It is Vincie who first doubts her father's suicide, appealing to a police detective, Bret, to help her fill in the details in the newspaper's version of the story that do not fit with her memories of her father. Painfully, this means determining which of the two brothers might have killed their father. A combination of old wounds and practical details leads unhistrionically to the real story, which is satisfying. Along the way, one wishes that Vincie would actually dismember and maim her repulsive husband, but the reader must make do with the fact that she will leave him.

Without a doubt, the fire under this novel lies not in the hearts of the characters or in their deep unhappiness, but rather in the backdrop: the passing of a way of life, the way a generation drops lemming-like off the cliff of history to make way for a new generation, struggling here and there with its obsolescence.

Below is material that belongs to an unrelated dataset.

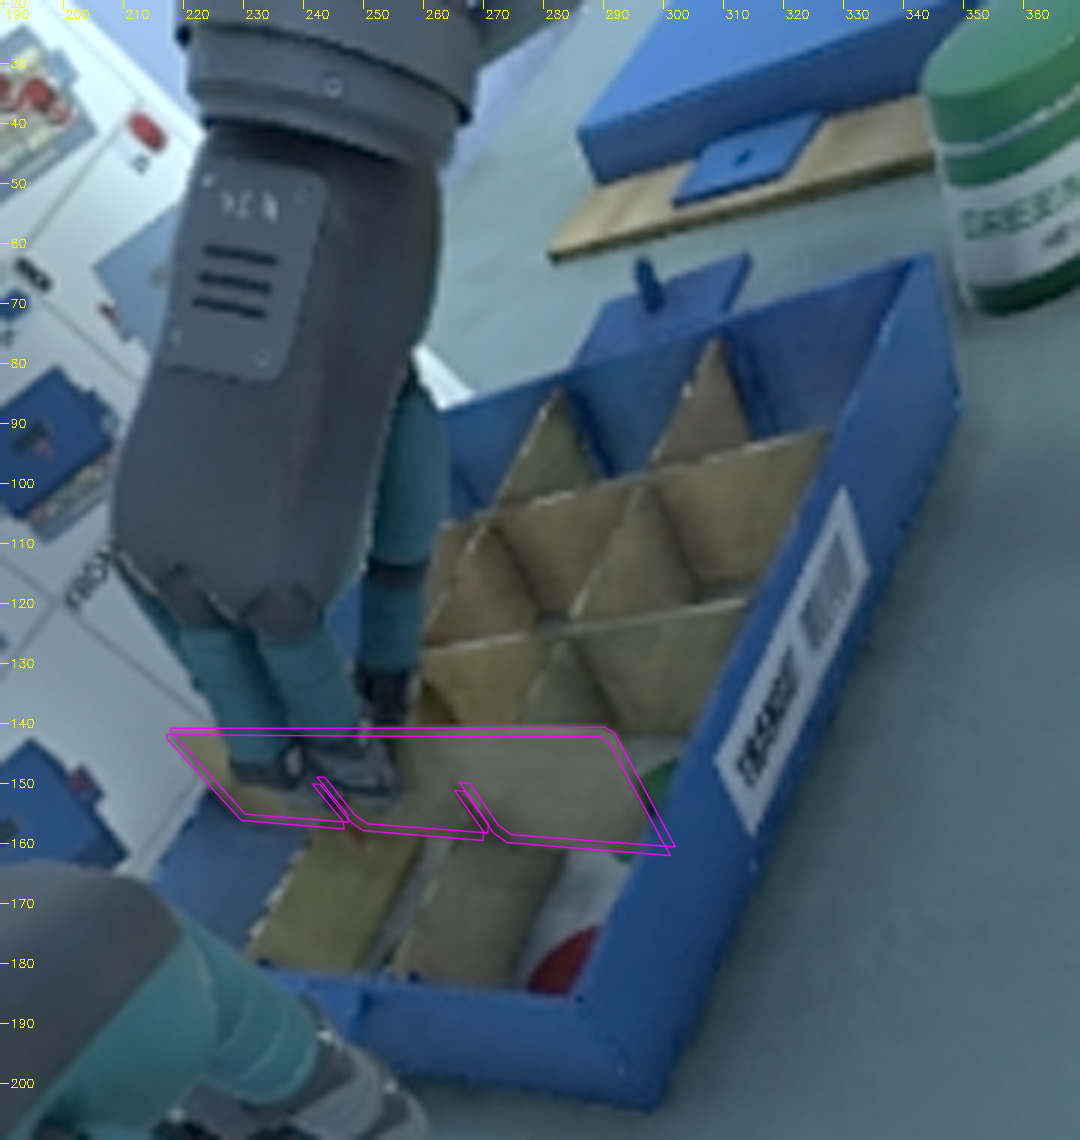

And there is the Puritan upbringing, which scars many children for life. Darrell explains his father's inability to express the love he felt for his family: "Because he grew up in New England. Duty first, and then the things you love. Four months of winter, and then a month of sleet and slush and mud and then finally, a day when the sun bursts through, and wisps of fog are hanging over the fields but the sky is blue, and the blackbirds are singing in every tree, and your heart wants to swell up and explode with joy." Vernon Knowle, like a lot of survivors in this tough tradition, didn't live till the spring.